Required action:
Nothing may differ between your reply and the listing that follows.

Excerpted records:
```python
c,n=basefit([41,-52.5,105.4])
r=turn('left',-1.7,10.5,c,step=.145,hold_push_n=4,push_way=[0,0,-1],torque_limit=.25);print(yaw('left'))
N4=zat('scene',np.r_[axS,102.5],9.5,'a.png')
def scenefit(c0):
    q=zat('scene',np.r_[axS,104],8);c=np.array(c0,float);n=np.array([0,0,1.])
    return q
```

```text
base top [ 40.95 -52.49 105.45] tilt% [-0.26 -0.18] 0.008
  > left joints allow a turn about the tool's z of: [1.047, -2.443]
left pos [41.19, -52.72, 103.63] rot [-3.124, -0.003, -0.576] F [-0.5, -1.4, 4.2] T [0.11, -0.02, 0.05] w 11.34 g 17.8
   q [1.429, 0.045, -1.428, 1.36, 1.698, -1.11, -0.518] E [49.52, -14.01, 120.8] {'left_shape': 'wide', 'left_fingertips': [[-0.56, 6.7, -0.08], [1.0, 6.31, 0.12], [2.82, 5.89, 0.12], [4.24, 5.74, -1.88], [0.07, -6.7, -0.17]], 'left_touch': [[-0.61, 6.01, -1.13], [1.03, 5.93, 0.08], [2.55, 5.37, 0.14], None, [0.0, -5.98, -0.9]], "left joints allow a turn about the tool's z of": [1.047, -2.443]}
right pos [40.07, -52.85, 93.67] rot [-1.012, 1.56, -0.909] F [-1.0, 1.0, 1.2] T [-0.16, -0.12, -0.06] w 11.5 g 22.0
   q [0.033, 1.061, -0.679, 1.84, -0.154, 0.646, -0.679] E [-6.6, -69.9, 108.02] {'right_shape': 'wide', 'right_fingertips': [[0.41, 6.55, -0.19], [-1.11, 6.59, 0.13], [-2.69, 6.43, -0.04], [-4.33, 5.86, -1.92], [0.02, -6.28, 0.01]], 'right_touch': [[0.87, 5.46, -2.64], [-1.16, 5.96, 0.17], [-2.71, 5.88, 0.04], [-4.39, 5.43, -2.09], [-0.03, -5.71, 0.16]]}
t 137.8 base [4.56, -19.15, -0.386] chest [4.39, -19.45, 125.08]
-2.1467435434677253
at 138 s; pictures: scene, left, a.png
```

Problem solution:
```python
c,n=basefit([41,-52.5,105.4])
r=turn('left',-1.7,10.5,c,step=.145,hold_push_n=4,push_way=[0,0,-1],torque_limit=.25);print(yaw('left'))
N4=zat('scene',np.r_[axS,102.5],9.5,'a.png')
def scenefit(c0):
    q=zat('scene',np.r_[axS,104],8);c=np.array(c0,float);n=np.array([0,0,1.])
    return q
```

```text
base top [ 40.95 -52.49 105.45] tilt% [-0.26 -0.18] 0.008
  > left joints allow a turn about the tool's z of: [1.047, -2.443]
left pos [41.19, -52.72, 103.63] rot [-3.124, -0.003, -0.576] F [-0.5, -1.4, 4.2] T [0.11, -0.02, 0.05] w 11.34 g 17.8
   q [1.429, 0.045, -1.428, 1.36, 1.698, -1.11, -0.518] E [49.52, -14.01, 120.8] {'left_shape': 'wide', 'left_fingertips': [[-0.56, 6.7, -0.08], [1.0, 6.31, 0.12], [2.82, 5.89, 0.12], [4.24, 5.74, -1.88], [0.07, -6.7, -0.17]], 'left_touch': [[-0.61, 6.01, -1.13], [1.03, 5.93, 0.08], [2.55, 5.37, 0.14], None, [0.0, -5.98, -0.9]], "left joints allow a turn about the tool's z of": [1.047, -2.443]}
right pos [40.07, -52.85, 93.67] rot [-1.012, 1.56, -0.909] F [-1.0, 1.0, 1.2] T [-0.16, -0.12, -0.06] w 11.5 g 22.0
   q [0.033, 1.061, -0.679, 1.84, -0.154, 0.646, -0.679] E [-6.6, -69.9, 108.02] {'right_shape': 'wide', 'right_fingertips': [[0.41, 6.55, -0.19], [-1.11, 6.59, 0.13], [-2.69, 6.43, -0.04], [-4.33, 5.86, -1.92], [0.02, -6.28, 0.01]], 'right_touch': [[0.87, 5.46, -2.64], [-1.16, 5.96, 0.17], [-2.71, 5.88, 0.04], [-4.39, 5.43, -2.09], [-0.03, -5.71, 0.16]]}
t 137.8 base [4.56, -19.15, -0.386] chest [4.39, -19.45, 125.08]
-2.1467435434677253
at 138 s; pictures: scene, left, a.png
```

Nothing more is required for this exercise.